ErrorCode	Description	Maps To
01	Unspecified error	"500 Internal Server Error" as described in Table 5.2.6-1 of TS 29.122
02	Key Information not available for specified service, client, device or user.	"404 Not Found" as described in Table 5.2.6-1 of TS 29.122
03	Request rejected	"401 Unauthorized" as described in Table 5.2.6-1 of TS 29.122
04	Unable to validate request	"400 Bad Request" or "403 Forbidden" as described in Table 5.2.6-1 of TS 29.122
05-FF	Reserved	N/A

The selection of the key material returned in the Payload of a SEAL KM Response message is determined by the ServiceID and (optionally) the ClientID, DeviceID or UserID. The combination of the ServiceID with the ClientID, DeviceID or UserID allows the VAL service to request a more specific set of key material.
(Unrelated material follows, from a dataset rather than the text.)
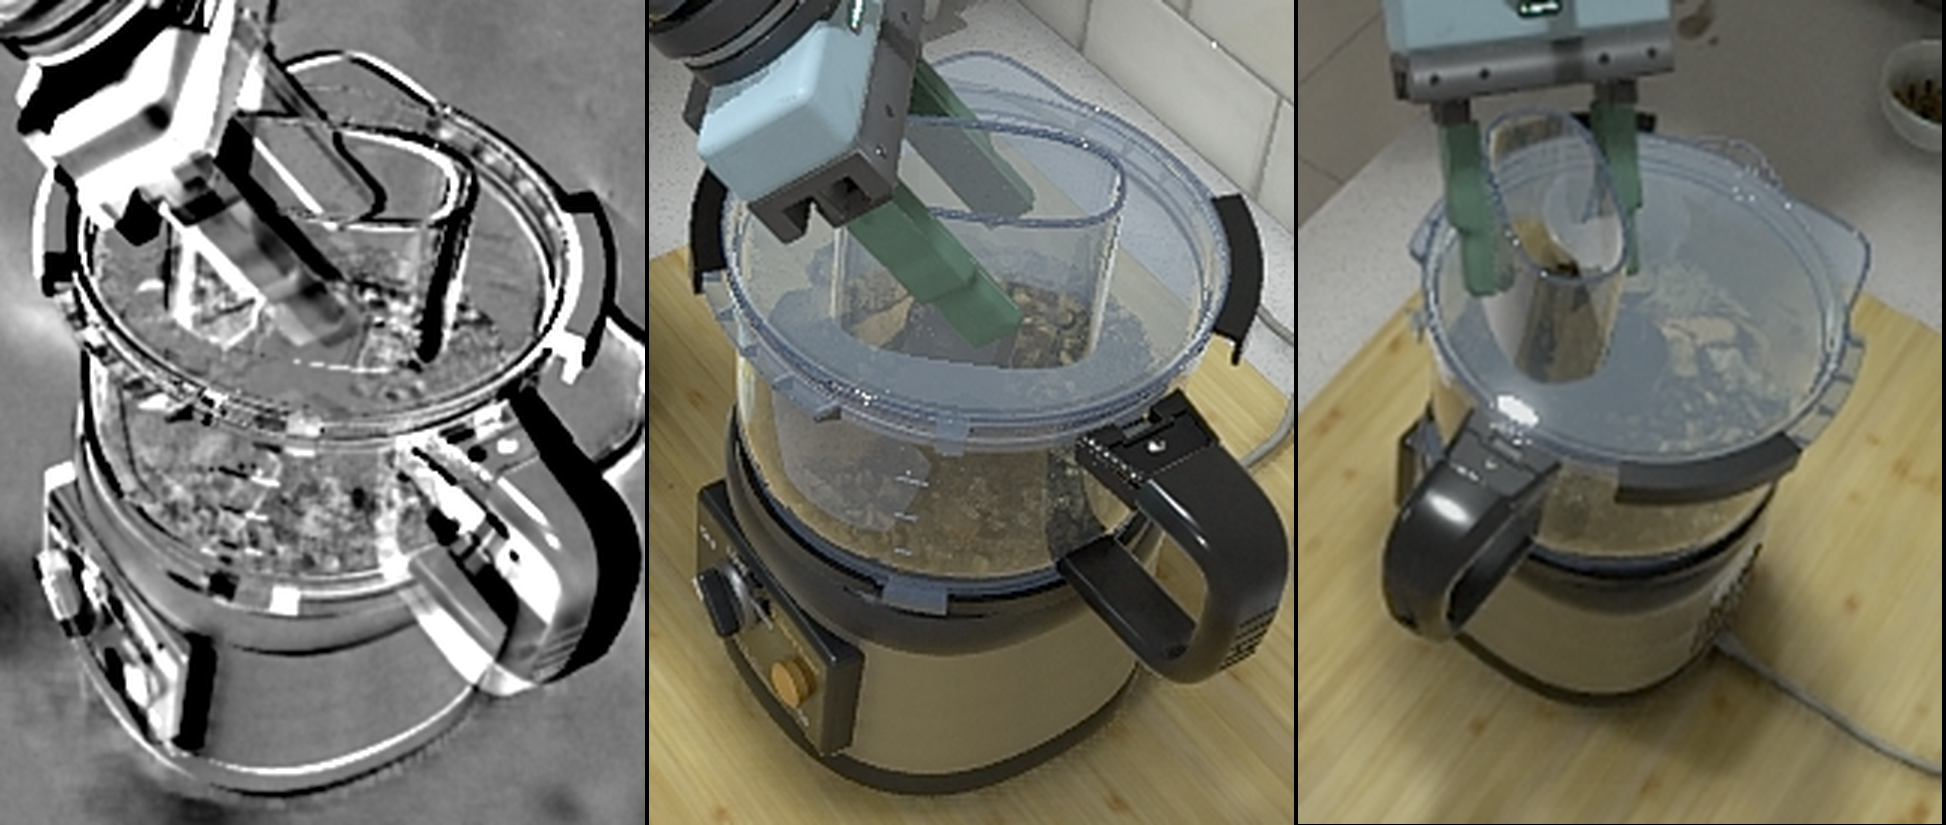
For example, if a ClientID is included in the SEAL KM Request message, the KMS may return a Payload that contains a set of client specific key material applicable to the ClientID within the requesting VAL service (ServiceID). If the DeviceID is included, the KMS may return a Payload that contains device specific key material applicable to the DeviceID within the requesting VAL service (ServiceID). If the UserID is included, the KMS may return a Payload that contains user specific key material applicable to that UserID within the requesting VAL service (ServiceID).

5.4 Security procedures for interconnection p. 17

Interconnection between a primary VAL system and a partner VAL system is specified in TS 23.434.

A VAL client shall perform user authorization only to VAL servers within their own VAL system. When communication is required by a VAL client from another interconnected VAL system, user authorization takes place in the serving VAL system and follows the VAL user service authorization procedures as defined in clause 5.2.

VAL systems should protect themselves at the system border from external attackers.

5.5 Authentication and authorization of devices over LWP interfaces |R17| p. 17

Authentication and authorization mechanism for devices over LWP interfaces depends on the application protocol. The Annex B in the present document defines authentication and authorization procedures for the realizations of application protocols defined in Annex C of TS 23.434.